Saturday, May 17, 2008, 12:12PM ET - U.S. Markets Closed.
Will Project Lifeline truly be a lifeline for distressed borrowers?
On February 12, six large lenders who service about half of all home mortgages unveiled the plan, a program to save some borrowers from foreclosure. These borrowers have not contacted their servicer about their problem; under Project Lifeline, the servicers will write to them.
The borrowers will be told to contact the lender within 10 days, indicating whether or not they want to stay in their home and, if so, whether they will be willing to seek counseling.
The borrower who says yes to this is asked to provide updated financial information so the servicer can explore the possibility of a contract modification. If foreclosure is under way or imminent, it will be placed on pause for up to 30 days while a work-out plan is developed. If the borrower follows the plan for three months, the modification is made permanent.
Every borrower delinquent for 90 days or more is eligible regardless of what kind of loan they have, provided they are not in bankruptcy or foreclosure and are occupying the property. Borrowers with investment properties are not eligible.
The operating premise of Project Lifeline is that borrower denial -- a refusal to recognize a serious problem -- is a major reason why more borrowers in distress have not had their loan contracts modified. There is no question that borrower denial is a problem, and reaching out to distressed borrowers is certainly a good idea. Those that don't respond are presumably beyond help, while those that do respond are potentially salvageable.
The big question is how effective the servicers will be at salvaging them?
A Barrier RemovedPresumably one barrier to their effectiveness has been removed. When the crisis first hit last year, servicers were ill-equipped to deal with it, and borrowers in trouble who took the initiative to contact servicers often got nowhere. With servicers now inviting borrowers in trouble to contact them, it is plausible that the staffing and operational problems that made them so unresponsive earlier have been solved.
My major concern is that the modification conversion rates -- modifications as a percent of borrowers considered for modification -- will prove to be too low.
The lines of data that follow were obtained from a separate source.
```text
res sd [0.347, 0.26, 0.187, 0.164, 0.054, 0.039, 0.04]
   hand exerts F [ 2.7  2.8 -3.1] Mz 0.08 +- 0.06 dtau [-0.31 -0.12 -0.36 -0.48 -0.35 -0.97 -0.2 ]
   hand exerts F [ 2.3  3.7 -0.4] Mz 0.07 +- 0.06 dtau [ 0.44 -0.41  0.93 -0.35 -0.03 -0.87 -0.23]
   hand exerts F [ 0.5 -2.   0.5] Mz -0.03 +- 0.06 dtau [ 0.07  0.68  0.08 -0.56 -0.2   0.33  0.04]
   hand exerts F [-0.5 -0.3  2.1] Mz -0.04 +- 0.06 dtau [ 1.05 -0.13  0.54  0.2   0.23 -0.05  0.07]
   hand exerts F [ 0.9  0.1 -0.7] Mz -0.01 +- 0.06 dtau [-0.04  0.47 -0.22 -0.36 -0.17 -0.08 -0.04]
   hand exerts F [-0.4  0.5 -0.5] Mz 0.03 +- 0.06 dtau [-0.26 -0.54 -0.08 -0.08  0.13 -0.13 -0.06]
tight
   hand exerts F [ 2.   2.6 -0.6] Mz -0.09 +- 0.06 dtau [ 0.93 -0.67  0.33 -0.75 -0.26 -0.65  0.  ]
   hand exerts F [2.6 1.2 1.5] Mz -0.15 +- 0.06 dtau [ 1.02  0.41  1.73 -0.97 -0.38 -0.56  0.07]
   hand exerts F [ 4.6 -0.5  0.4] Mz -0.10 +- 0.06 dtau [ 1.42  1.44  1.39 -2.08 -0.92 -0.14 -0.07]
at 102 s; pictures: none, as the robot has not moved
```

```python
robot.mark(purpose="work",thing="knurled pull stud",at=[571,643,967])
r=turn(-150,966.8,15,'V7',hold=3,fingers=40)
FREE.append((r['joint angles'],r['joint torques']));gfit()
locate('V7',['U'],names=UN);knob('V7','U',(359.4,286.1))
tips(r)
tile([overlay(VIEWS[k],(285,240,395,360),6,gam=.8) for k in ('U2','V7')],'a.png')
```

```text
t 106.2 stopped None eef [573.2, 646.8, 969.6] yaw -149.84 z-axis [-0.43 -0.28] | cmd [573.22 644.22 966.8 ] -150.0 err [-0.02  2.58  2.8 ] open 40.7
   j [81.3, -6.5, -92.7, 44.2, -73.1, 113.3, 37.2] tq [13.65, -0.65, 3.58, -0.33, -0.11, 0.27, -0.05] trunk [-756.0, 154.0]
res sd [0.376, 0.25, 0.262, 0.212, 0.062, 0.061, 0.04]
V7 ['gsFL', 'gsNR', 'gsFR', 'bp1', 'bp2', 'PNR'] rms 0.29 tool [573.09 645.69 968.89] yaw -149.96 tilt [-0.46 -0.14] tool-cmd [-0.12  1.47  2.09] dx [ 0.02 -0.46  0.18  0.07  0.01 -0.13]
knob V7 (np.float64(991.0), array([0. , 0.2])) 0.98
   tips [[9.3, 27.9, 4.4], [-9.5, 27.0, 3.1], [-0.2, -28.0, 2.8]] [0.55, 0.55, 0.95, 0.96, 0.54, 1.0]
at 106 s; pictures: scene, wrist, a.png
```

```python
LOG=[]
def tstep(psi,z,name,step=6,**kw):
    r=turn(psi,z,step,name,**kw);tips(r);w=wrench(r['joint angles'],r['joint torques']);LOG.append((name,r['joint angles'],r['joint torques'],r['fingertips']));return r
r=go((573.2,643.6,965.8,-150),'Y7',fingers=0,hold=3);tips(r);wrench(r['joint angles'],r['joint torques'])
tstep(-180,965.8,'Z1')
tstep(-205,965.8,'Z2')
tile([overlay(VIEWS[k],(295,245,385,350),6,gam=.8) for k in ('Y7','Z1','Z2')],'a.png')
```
My impression is that many modifications that would be advantageous to both borrower and investor are not getting done. Certainly borrower denial and unresponsiveness are the cause of some of these, but my surmise is that servicers are responsible for many more. This surmise is based partly on feedback I get from borrowers, and partly on the lack of transparency in the process.
When foreclosures are a rare event, nobody much cares about the process and its shortcomings, except for the few borrowers involved. When foreclosures are so numerous that they threaten to drag down the entire housing finance system, and perhaps the economy, the ground rules have to change. There is just too much at stake.
Here are some of the questions I intend to put to the major servicers involved in Project Lifeline, and perhaps others:
1. What are your criteria for deciding whether or not to do a modification in a particular case? Do your loan counselors have written instructions about this?
2. Do you or will you compile any data on your modification conversion rate?
3. Do you or will you compile any data on the relative importance of the different types of modification: rate reduction, term extension, balance reduction, and others?
4. Do you or will you compile any data on the reasons why modifications were not approved?
5. How do you handle a modification request when the borrower has a second mortgage with a different lender?
6. In handling a modification request, do you use different criteria when you own the loan than when you are servicing the loan for another investor? If so, what are the differences?
7. In handling a modification request, do you use different criteria when the loan carries private mortgage insurance than when it doesn't? If so, what are the differences?
8. In view of what is at stake in these issues, do you plan to publish information on the criteria used to evaluate modification requests, and data on numbers and types of modifications, so that the public can judge how well you are handling your awesome responsibilities?
In a future article, I'll report on what I find.